What does this mean for law firms? Now is the time for firms to start thinking about ESG factors and formalising their own ESG strategies, including assessing their carbon footprint. Firms should also assess whether they have the necessary in-house expertise to properly advise clients in this future growth area.

Client-centred

The future of law is client-centred because the purpose of law firms must be serving their clients. However, up to now, law firms have surprisingly not positioned clients at the epicentre of the service offering. The perception of some buyers of legal services is that engaging a lawyer is too much trouble, too expensive and overwhelming. We need to change that perception.

Client-centred law firms will succeed here in the future because they focus on experience in a world where experience is key, and can provide a frictionless, barrier free service offering that is inextricably linked to client value.

Client experience

Today we live in the age of the consumer. For today’s legal clients, experience, and ease of going business are paramount. If other sectors can deliver fantastic client experience, great service, and satisfaction in consumer interactions, why not the legal sector? Modern clients expect more than a professional service, they expect an end-to-end customer experience that makes sense.

If a law firm is difficult to do business with, or lawyers are just simply rude or do not return client phone calls, sooner or later the client relationship will suffer and evaporate. In essence, the law firm of the future must not only provide a legal deliverable or outcome, but also in tandem a fantastic legal experience.

Agile, multidisciplinary and collaborative approach

Covid-19 brutally demonstrated to law firms the benefits of agility and structural ambidexterity. Law firms were required to become ‘mobile’ overnight and lawyers had to adapt to new ways of doing things. More winds of change are also on the horizon with the Legal Services Act 2015 proposing the introduction of multi-disciplinary partnerships (MDPs) for the first time ever in the Irish legal sector.

Such structures have been available in the UK since 2012 and their introduction has had a direct and positive impact on promoting the interests of consumers, competition and encouraging a strong, diverse, and effective legal profession.

Greater collaboration is also on the cards with the proposed new Courts and Civil Law (Miscellaneous Provisions) Bill 2021. If passed, the bill will enable lawyers and barristers to jointly provide legal services and facilitate a greater range of services and legal expertise for clients.

Conclusion

The successful law firm of the future will have at its core innovation, strategy, and change competencies. They will also have full digital capabilities both in-house and client facing. These elements will have knock on implications for the make-up of future law firms and we will see a greater emphasis on the recruitment of diverse, non-legal professionals equipped with the emerging skillsets of the digital 21st century.

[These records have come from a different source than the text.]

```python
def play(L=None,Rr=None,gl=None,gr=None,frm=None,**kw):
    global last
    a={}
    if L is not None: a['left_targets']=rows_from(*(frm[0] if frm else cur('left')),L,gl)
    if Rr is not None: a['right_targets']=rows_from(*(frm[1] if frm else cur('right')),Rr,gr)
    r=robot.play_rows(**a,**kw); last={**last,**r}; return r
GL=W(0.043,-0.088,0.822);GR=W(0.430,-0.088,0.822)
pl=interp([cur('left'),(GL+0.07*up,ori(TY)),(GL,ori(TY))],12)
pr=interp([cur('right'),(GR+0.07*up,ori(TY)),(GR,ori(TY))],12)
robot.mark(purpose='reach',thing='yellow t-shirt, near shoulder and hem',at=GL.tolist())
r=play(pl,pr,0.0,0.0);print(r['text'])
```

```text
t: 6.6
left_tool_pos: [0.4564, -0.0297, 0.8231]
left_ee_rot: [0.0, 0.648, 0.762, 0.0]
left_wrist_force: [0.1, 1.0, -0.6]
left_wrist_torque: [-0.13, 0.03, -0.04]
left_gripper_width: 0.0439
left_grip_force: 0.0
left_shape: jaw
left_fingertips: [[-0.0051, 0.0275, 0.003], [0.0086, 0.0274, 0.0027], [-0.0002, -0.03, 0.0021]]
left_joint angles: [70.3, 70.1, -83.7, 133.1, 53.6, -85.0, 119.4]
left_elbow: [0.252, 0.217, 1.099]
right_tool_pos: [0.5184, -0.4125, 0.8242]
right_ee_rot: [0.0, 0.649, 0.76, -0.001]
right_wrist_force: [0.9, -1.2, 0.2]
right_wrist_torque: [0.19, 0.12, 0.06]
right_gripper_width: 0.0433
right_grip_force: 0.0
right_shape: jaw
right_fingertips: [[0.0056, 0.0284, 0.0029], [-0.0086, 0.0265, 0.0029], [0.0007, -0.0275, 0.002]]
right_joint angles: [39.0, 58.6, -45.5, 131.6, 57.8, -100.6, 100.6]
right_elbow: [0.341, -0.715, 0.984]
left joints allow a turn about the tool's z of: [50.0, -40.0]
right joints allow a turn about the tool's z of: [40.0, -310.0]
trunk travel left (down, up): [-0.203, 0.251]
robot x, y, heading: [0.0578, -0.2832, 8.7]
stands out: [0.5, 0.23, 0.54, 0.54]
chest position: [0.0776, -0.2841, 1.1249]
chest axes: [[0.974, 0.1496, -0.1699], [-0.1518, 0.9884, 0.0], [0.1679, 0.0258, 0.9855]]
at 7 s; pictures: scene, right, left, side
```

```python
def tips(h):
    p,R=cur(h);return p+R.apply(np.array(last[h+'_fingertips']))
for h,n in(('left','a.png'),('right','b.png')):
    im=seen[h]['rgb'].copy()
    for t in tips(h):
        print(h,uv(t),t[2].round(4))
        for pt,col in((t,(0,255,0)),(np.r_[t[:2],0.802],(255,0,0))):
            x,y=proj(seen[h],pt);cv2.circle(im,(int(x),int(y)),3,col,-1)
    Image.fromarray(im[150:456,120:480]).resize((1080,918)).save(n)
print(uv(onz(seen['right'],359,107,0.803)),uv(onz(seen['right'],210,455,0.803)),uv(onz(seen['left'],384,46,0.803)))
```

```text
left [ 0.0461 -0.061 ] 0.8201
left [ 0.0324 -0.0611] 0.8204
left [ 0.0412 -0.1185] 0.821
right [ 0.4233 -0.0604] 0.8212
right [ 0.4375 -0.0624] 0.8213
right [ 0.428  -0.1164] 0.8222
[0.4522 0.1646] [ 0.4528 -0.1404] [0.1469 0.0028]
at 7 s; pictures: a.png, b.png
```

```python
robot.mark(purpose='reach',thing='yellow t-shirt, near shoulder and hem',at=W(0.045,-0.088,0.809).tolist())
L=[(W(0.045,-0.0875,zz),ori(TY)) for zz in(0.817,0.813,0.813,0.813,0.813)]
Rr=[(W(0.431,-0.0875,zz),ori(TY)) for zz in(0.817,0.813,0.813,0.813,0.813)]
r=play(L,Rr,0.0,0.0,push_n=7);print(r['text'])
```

The best law firms will be client-centred, have an obsession will value creation and delivery. Above all, they will provide a brilliant client experience. They will have an ability to price innovatively and not be slaved to the billable hour, time recording, utilisation, and realization rates. These legal service providers will understand client lifetime value, be agile, and utilize different business models with different pay structures. They will adopt a multi-disciplinary and collaborative approach, instead of pyramids, walls, and silos. Above all, the firm of the future will be sustainable and will have a keen eye on its ESG corporate responsibilities to support the agenda of its clients and wider society.